Certainly, the money does not come rolling in straight away. Mean Fiddler launched Leeds six years ago and that, according to Mr Power, took "at least three years to make money". Mean Fiddler also cancelled Fleadh this year after failing to find a suitable headline act to pull in the customers and make the event profitable.

Others can face difficulties as popularity rises, bringing its own problems. Glastonbury 2002 donated more than £1m to good causes, in keeping with its hippy roots, but the event had earlier struggled with surging demand and security problems, and in February 2002 called in Mean Fiddler to help run it. As Ian Huffam, an agent at live music agency HelterSkelter, warns: "The costs of staging open-air concerts are scary to say the least. A good return is possible if all the variables add up. If they don't, it can be ruinous for all involved."

Get your niche right, however, and the rewards are there for the taking, even at an early stage. Media group Clear Channel launched the two-day rock festival Download at Donington Park this year after deciding the genre was enjoying a resurgence. It appears the company was right: Download - which featured Marilyn Manson and Iron Maiden and was named event of the year last week by readers of rock mag Kerrang! - broke even in its début year. The show had overheads of about £3m, with two-day tickets priced at £70 - camping and parking extra - and one-day passes at £39. With 45,000 visitors on Saturday and 38,000 on Sunday, the arithmetic is not hard. To bolster demand, the group deliberately set the ticket prices slightly below that of most other events. Reading, for example, would have set you back £100 for a two-day pass.

It is not just ticket sales that make the money. Sponsorship is part and parcel of festivals and no one does it quite like V, whose 2003 event last weekend featured Coldplay, Moloko and Feeder. The event is promoted by Metropolis Music and SJM Concerts in conjunction with Virgin Mobile. The brand has been involved from the start: in 1996-2000, Virgin Cola was the sponsor, before being replaced by Virgin Mobile.

Steve Rogan, Virgin Mobile sponsorship manager, refuses to say how much the group spends on the event, but says: "It makes perfect sense for us and I don't think it costs a lot when you compare it to other forms of sponsorship, such as Formula One and football. It's an effective way of reaching a hard-to-reach audience. It's easy to get wrong, but the rewards are there."

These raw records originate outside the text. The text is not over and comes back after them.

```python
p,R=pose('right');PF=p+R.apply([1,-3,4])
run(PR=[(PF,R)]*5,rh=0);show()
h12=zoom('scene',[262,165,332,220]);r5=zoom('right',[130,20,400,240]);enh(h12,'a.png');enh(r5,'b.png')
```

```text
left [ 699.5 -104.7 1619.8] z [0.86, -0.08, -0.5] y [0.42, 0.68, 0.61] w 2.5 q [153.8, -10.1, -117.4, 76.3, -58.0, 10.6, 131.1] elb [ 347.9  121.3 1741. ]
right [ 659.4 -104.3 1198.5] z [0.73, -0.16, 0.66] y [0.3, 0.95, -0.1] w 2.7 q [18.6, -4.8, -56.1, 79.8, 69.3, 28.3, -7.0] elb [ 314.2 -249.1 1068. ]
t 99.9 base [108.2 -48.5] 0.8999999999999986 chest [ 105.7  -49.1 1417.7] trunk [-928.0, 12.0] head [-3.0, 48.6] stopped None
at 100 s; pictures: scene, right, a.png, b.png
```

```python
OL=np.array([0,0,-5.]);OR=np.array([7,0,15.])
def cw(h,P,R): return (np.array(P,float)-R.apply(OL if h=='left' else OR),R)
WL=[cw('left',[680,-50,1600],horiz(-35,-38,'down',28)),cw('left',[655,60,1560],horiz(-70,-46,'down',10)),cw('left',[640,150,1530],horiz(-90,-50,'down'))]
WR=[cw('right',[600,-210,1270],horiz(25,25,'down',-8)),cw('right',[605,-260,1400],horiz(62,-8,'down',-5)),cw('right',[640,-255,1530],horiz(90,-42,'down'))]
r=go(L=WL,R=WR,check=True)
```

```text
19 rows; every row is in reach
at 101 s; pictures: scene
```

That sponsors are flocking to attach their names to festivals is an indication of how much things have changed. "Festivals now offer a more varied type of music and are more family friendly. They are more a few days out rather than trudging around in the mud with disgusting toilets," says Mark Anselm, a vice-president at corporate finance firm LongAcre Partners. "They also have mainstream bands now, so they are getting more popular."

Mr Huffam, who worked on Robbie Williams's recent tour, agrees: "Festival attendances have been growing over the past 10 years. There seems to be a collective need to gather in large fields and listen to multi-band bills."

In other words, festivals have become just another thing to do in summer. It is a win-win situation. The fans pay and in return get an (almost) civilised camping trip and a chance to see favourite bands. The bands get paid "handsomely", according to one industry insider, and can, in the space of a few weeks, play to millions of fans - or consumers, depending on how you look at these things. Sponsors get a captive audience and the kudos of being associated with something as right-on as a rock festival.

And the promoters? Get it right and they are singing all the way to the bank. Cynical it might be, but there is a bright note to all this anti-hippy, capitalist behaviour. As Mr Anselm points out, it might just be the saviour of music: "It's all doom and gloom at the moment, with sales of recorded music down because of piracy. But the reality is that people are still listening to music and you can't pirate a festival."